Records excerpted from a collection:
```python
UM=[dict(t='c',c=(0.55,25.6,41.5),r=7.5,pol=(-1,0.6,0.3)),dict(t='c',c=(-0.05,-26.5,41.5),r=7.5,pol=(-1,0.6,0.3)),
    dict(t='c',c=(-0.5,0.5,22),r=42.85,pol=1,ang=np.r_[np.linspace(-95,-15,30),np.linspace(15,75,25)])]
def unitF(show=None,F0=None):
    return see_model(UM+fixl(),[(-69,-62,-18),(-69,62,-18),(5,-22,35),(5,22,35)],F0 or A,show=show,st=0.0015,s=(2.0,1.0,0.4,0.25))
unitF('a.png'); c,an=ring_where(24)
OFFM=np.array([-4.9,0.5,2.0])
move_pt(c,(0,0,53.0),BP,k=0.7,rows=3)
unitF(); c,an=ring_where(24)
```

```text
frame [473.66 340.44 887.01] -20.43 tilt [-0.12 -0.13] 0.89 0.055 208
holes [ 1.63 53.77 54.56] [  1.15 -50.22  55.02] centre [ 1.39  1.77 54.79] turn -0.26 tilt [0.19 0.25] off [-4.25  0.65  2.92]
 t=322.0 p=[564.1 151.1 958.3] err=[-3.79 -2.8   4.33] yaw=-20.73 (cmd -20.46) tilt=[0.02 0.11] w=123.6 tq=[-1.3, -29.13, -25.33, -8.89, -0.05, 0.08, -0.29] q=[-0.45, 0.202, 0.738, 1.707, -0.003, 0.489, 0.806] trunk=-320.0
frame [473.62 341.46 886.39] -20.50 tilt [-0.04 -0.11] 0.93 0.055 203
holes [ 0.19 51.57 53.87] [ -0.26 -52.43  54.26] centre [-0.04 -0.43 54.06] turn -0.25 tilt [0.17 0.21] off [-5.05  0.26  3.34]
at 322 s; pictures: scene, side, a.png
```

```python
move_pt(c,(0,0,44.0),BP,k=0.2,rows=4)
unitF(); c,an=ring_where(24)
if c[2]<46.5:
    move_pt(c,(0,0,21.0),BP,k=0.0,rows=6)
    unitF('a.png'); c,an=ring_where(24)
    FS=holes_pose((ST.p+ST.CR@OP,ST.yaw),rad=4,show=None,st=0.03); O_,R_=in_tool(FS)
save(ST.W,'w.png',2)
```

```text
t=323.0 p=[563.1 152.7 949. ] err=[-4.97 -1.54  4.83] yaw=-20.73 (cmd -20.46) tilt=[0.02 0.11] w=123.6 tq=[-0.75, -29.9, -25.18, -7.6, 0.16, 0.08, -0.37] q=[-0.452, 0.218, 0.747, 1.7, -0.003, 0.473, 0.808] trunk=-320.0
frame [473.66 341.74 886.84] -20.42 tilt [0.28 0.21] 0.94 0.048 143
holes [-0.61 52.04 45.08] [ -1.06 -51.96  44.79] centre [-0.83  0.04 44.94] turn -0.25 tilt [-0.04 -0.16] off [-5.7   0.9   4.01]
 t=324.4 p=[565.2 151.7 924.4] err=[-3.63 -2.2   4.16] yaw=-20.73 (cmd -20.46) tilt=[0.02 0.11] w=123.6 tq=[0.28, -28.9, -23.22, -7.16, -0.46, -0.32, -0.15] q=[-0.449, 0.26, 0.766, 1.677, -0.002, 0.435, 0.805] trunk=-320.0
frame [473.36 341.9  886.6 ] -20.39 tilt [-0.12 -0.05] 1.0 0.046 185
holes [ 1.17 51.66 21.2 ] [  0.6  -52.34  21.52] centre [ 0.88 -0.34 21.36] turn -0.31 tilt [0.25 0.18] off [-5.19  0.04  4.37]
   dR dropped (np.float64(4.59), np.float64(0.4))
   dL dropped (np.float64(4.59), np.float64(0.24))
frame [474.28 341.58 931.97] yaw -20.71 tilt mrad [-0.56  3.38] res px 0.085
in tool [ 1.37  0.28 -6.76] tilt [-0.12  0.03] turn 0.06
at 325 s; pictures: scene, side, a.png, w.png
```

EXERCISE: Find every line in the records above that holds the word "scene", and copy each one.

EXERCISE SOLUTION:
at 322 s; pictures: scene, side, a.png
at 325 s; pictures: scene, side, a.png, w.png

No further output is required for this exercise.